Here’s A List of Nutritional Foods to Help Build Muscles


Nutrition and exercise are both vital in building muscle as gaining lean muscle takes more than just lifting weights and other exercises. Nutrition is essential as that will continuously supply your body with energy as well as repair tissues. Below is a list of nutritional foods that are effective in building muscle mass:


Eggs are one of the most readily available protein sources in the market. They consist of high-quality proteins which are essential in muscle building.

They also contain vitamins A, E, and K as well as a range of B vitamins such as B12 which produces energy. Besides, eggs contain all the eight essential amino acids, which are crucial for optimum muscle recovery.

Chicken Breast

Chicken breast is not only lean but also protein-packed and preparation is possible in a variety of ways such as boiling or roasting. It also provides B vitamins such as B6 and niacin, which are essential during a workout for the provision of energy.

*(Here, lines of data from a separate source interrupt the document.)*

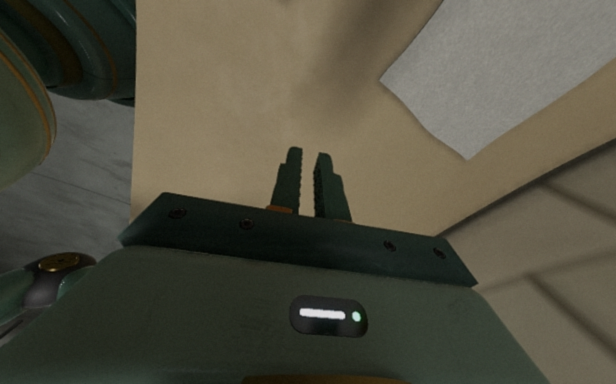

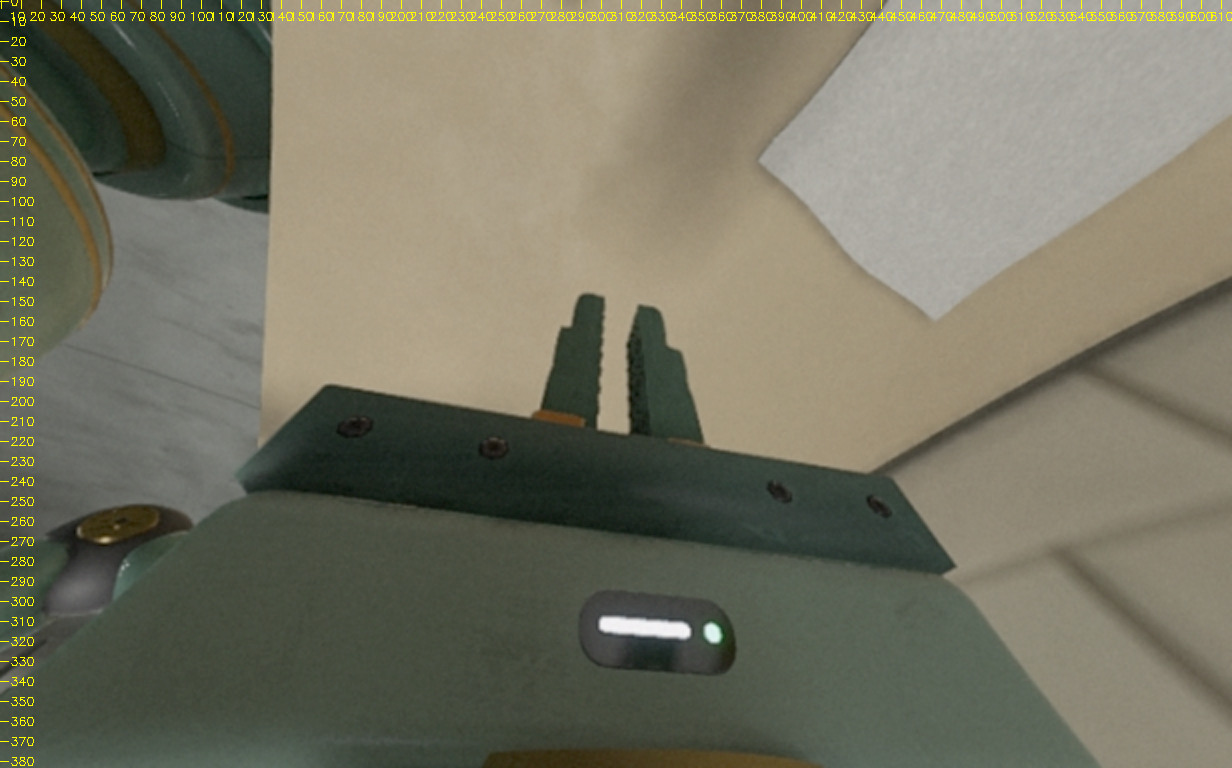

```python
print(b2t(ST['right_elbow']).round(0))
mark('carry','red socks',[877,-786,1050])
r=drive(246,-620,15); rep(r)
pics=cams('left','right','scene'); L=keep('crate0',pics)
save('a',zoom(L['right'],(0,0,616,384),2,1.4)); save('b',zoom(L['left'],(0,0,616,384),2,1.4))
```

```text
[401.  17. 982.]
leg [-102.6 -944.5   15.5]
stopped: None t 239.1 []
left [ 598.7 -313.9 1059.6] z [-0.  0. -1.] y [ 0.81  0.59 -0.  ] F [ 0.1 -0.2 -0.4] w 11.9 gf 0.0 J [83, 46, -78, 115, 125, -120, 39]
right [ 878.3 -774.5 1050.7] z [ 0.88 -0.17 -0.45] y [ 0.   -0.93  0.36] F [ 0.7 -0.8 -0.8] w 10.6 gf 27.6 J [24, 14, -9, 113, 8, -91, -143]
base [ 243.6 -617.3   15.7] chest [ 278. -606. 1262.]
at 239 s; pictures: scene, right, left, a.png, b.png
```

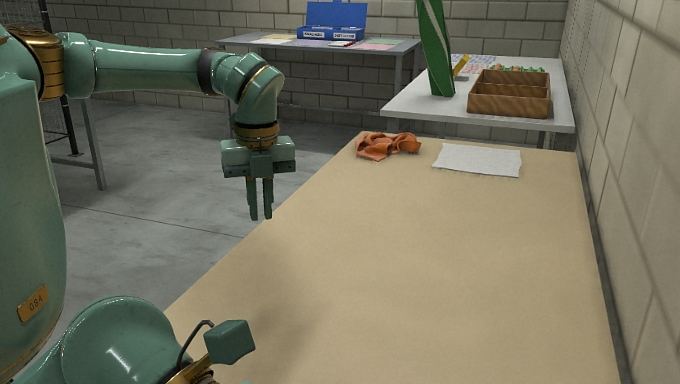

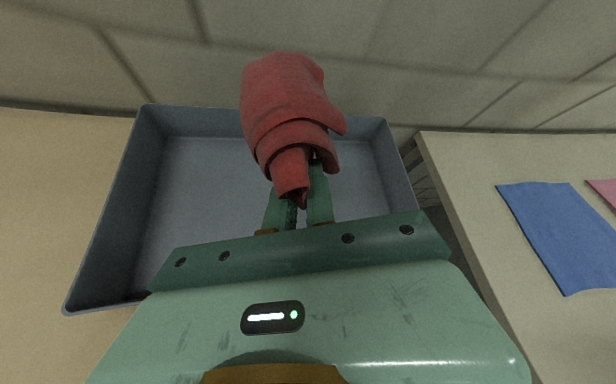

Salmon not only helps in muscle building but also carries other health benefits. Research indicates that every 85 grams of readily prepared salmon consist of about 2 grams of omega-3 fatty acids, 23 grams of proteins, and several essential B vitamins. Omega-3 fatty acids are critical in muscular health and the increased development of lean muscle during workouts.

Lean Beef

Beef contains high –quality protein, minerals, B vitamins, and creatine, which are all useful for muscle growth. Lean meat also provides the body with a high level of amino acids which work with insulin to promote the growth of muscles. Iron, which is present in lean beef, is crucial to proteins in oxygen transportation. Hence, a low supply of iron leads to fatigue, thus low levels of workout in the gym.

Greek Yoghurt

Greek yoghurt contains approximately double the amount of protein present in regular yoghurt. It also contains calcium, which is essential in muscle building through the strengthening of bones. Drinking this yoghurt ensures your muscles are supplied with energy as well as repaired during and after a workout.

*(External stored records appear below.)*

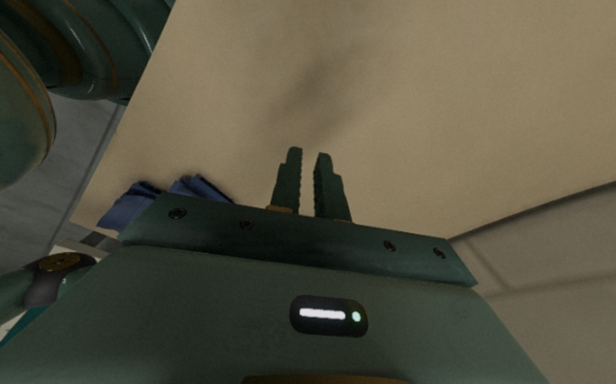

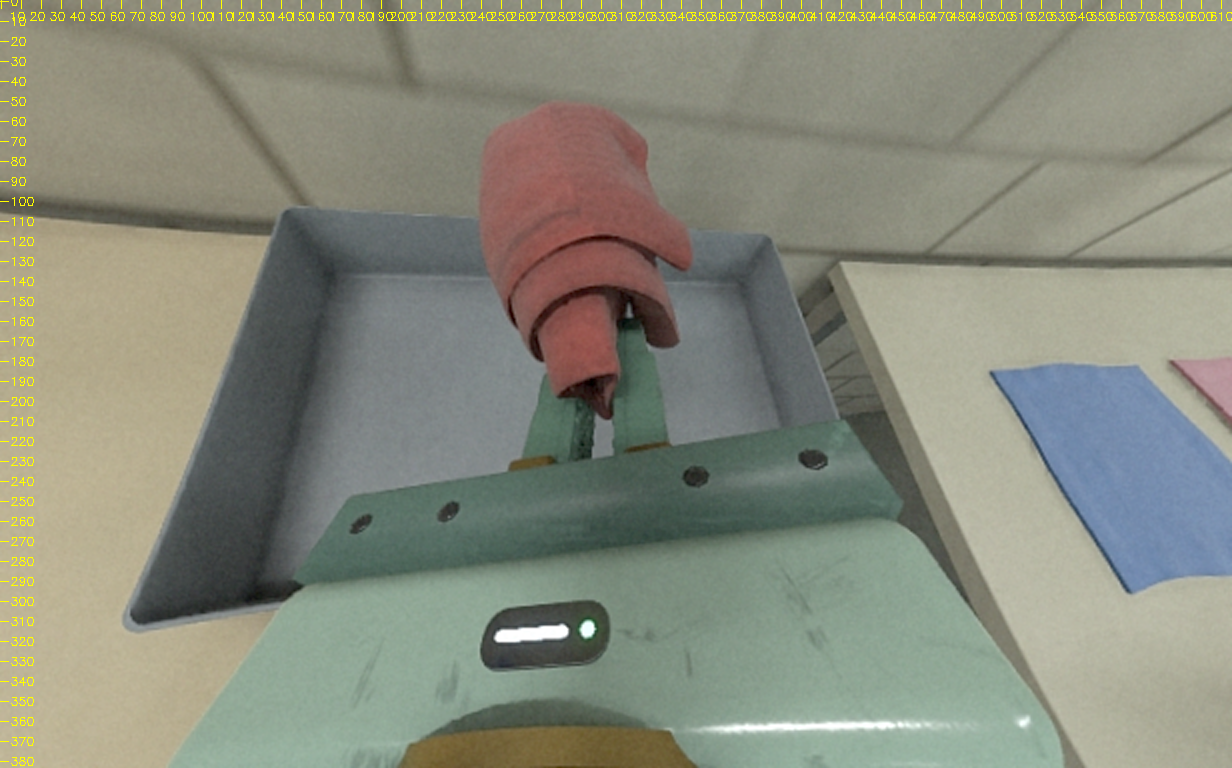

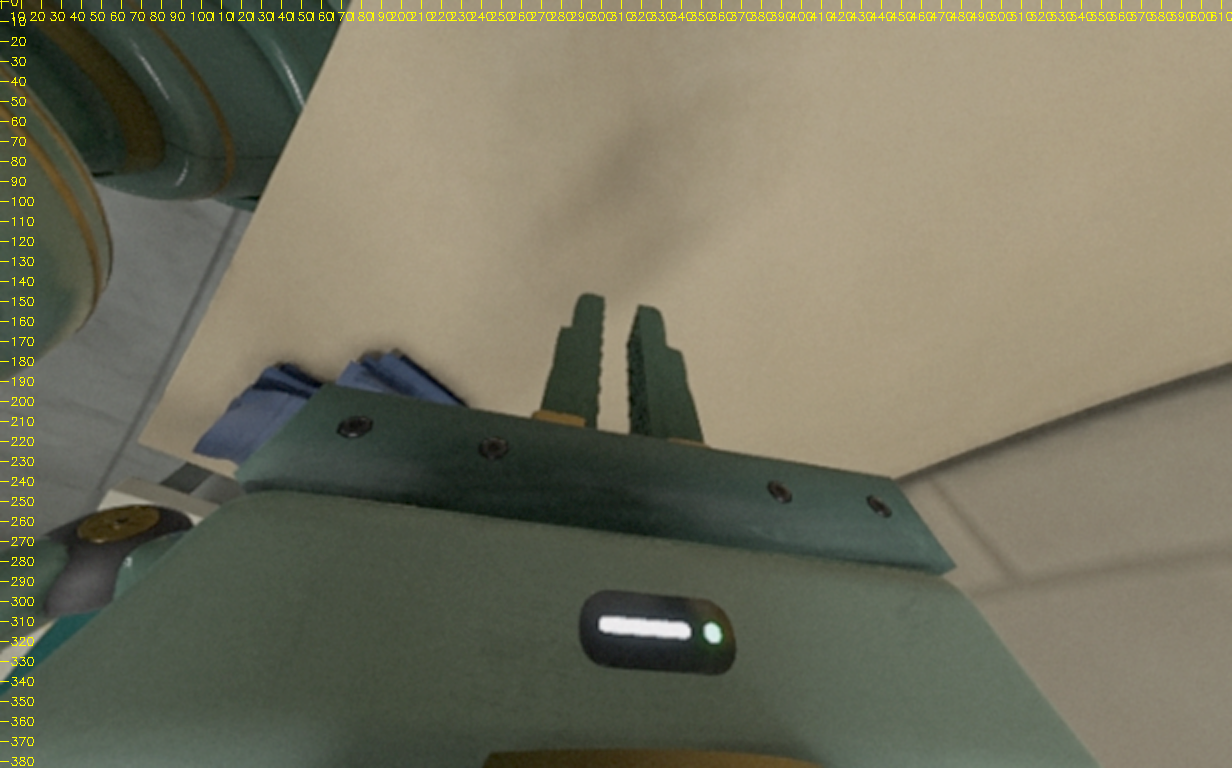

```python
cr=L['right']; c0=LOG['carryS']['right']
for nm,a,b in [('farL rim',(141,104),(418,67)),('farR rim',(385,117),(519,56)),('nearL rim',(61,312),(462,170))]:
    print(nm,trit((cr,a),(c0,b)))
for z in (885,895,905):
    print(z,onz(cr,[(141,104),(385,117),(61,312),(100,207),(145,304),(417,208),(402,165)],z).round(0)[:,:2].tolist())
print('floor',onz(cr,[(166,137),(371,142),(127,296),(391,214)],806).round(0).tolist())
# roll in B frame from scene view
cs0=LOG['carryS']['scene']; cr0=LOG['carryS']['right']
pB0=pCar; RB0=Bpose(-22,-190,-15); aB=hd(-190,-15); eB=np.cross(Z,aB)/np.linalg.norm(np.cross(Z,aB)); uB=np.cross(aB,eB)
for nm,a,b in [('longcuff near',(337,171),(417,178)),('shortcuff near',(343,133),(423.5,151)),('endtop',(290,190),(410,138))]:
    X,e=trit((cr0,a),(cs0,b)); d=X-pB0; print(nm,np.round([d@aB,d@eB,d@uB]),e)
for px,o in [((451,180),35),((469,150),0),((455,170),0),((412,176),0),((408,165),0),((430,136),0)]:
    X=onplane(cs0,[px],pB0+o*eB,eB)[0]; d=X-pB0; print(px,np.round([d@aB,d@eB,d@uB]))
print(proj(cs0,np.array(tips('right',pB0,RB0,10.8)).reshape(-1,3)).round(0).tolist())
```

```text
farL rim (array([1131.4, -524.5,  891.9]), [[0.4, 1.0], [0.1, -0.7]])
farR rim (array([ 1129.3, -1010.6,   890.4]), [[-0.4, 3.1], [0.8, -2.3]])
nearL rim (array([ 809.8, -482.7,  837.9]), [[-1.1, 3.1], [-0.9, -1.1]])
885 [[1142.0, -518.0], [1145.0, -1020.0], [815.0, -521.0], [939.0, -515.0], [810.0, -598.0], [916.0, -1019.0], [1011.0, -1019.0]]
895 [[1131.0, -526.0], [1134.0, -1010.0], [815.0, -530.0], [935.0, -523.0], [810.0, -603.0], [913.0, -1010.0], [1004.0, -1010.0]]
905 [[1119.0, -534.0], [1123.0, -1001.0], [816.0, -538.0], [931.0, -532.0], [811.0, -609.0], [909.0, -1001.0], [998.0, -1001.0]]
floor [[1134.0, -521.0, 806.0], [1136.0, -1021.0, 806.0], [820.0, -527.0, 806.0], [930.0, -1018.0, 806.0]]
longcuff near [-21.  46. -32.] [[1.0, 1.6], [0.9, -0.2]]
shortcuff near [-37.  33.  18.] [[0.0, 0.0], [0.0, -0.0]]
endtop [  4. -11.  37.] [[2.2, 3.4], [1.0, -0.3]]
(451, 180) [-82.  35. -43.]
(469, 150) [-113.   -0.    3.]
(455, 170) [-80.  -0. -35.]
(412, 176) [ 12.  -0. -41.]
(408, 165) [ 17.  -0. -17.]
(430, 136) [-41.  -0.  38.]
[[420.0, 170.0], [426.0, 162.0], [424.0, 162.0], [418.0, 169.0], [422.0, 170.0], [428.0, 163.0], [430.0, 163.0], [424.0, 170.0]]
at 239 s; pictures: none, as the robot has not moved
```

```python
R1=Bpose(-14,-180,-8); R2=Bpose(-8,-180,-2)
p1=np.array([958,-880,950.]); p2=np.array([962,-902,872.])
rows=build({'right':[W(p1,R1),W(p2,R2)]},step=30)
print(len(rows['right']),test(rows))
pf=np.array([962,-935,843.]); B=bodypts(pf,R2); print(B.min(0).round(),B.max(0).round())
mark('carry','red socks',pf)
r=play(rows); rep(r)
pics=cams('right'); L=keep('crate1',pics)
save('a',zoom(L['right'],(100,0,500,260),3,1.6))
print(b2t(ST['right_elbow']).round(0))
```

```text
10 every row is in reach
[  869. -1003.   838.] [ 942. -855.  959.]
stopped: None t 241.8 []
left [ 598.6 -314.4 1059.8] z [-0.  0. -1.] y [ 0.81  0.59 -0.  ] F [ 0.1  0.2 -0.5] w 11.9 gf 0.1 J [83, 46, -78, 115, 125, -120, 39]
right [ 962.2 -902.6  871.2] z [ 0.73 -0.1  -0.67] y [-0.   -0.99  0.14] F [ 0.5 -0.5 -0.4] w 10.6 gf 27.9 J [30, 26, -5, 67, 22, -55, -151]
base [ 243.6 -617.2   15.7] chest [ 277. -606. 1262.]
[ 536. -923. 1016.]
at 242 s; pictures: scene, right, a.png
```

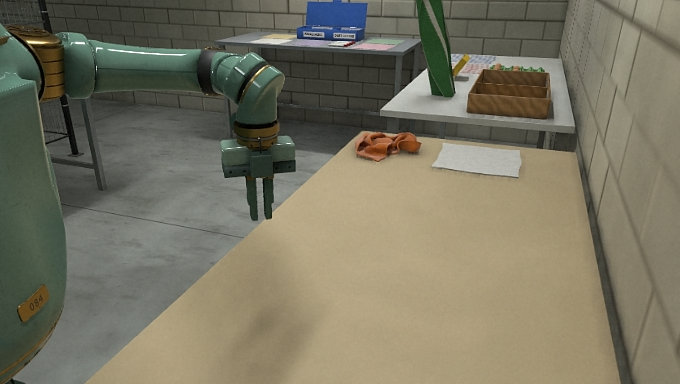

1/2 cup of readily prepared soybeans (86 grams) contains healthy unsaturated fats, at least 14 grams of protein and several vitamins, e.g. vitamin K and minerals like phosphorus, magnesium, and iron. Soy also comes as soy milk, tempeh, tofu, and miso. These minerals play a vital role in muscle growth and repair.


Quinoa is one of the very few plant-based foods that is a complete protein. It is rich in carbohydrates, thus provides energy to the body. Moreover, quinoa contains minerals such as magnesium and phosphorus, which are essential to muscles.

Cottage Cheese

Cottage cheese is almost purely slow-digesting casein protein. Fat-free or low-fat cottage cheese provides an enormous amount of protein with relatively little calories. These properties make it vital for muscle maintenance. Also, cottage cheese is an excellent source of calcium, vitamin B12, and leucine, which is an essential muscle-building amino acid.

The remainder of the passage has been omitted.